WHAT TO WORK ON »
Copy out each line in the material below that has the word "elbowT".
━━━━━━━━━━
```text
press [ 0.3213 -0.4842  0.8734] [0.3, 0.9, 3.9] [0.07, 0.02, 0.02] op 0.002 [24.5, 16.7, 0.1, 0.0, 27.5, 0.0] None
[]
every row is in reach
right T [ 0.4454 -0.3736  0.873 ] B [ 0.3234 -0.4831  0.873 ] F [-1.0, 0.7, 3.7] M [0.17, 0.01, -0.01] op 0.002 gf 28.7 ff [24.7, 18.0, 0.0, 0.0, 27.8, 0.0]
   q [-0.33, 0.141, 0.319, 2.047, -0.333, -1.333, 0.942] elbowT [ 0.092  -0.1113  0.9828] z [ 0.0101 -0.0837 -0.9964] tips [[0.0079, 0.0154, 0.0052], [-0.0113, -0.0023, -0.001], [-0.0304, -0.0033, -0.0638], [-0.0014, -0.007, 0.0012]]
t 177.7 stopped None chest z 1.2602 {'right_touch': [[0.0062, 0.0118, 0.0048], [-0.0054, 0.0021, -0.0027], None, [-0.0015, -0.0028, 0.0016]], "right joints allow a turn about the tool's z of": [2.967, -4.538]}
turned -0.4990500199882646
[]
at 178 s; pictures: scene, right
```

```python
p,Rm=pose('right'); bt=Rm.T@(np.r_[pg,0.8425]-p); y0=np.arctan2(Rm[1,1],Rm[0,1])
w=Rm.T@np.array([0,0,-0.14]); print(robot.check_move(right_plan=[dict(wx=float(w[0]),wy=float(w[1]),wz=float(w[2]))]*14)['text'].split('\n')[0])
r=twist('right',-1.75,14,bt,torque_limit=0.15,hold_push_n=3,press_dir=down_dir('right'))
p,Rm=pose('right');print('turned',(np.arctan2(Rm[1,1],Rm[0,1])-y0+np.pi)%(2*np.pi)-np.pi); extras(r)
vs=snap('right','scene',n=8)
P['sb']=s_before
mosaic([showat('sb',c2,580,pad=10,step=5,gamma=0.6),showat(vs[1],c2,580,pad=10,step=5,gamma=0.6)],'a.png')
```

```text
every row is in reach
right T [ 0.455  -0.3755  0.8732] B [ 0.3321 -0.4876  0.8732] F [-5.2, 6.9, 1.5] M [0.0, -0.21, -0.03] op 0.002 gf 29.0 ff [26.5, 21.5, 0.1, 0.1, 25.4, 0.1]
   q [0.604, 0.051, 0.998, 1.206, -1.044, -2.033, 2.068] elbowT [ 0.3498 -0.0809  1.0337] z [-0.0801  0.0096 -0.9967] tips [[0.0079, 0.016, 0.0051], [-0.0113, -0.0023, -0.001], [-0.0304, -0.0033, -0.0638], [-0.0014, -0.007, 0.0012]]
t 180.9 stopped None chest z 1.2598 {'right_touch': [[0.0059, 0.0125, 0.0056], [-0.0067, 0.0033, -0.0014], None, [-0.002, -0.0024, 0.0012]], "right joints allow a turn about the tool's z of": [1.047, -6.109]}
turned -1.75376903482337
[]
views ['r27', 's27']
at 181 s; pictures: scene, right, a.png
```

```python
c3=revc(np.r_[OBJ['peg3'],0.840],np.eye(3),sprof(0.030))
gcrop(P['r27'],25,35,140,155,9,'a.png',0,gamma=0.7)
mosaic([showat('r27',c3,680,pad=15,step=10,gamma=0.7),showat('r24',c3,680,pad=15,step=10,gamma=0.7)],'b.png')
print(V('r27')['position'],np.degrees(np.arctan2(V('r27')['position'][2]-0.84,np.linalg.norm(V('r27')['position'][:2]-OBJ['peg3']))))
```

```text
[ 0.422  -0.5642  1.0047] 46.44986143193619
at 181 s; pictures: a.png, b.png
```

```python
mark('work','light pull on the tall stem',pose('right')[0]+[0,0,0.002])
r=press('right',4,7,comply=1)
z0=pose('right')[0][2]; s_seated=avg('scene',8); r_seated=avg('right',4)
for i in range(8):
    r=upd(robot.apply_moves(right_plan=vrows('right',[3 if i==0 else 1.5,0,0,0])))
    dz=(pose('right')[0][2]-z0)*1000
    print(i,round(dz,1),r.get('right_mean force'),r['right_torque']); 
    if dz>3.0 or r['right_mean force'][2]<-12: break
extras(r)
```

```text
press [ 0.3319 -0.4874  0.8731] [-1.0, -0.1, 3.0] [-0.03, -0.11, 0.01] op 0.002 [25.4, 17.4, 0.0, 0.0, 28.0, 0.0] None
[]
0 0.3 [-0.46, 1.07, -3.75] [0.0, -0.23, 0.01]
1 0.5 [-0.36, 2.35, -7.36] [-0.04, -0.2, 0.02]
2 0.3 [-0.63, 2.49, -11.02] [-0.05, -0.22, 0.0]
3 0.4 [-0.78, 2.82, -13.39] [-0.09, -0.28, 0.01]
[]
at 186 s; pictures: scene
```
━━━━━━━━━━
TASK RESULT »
   q [-0.33, 0.141, 0.319, 2.047, -0.333, -1.333, 0.942] elbowT [ 0.092  -0.1113  0.9828] z [ 0.0101 -0.0837 -0.9964] tips [[0.0079, 0.0154, 0.0052], [-0.0113, -0.0023, -0.001], [-0.0304, -0.0033, -0.0638], [-0.0014, -0.007, 0.0012]]
   q [0.604, 0.051, 0.998, 1.206, -1.044, -2.033, 2.068] elbowT [ 0.3498 -0.0809  1.0337] z [-0.0801  0.0096 -0.9967] tips [[0.0079, 0.016, 0.0051], [-0.0113, -0.0023, -0.001], [-0.0304, -0.0033, -0.0638], [-0.0014, -0.007, 0.0012]]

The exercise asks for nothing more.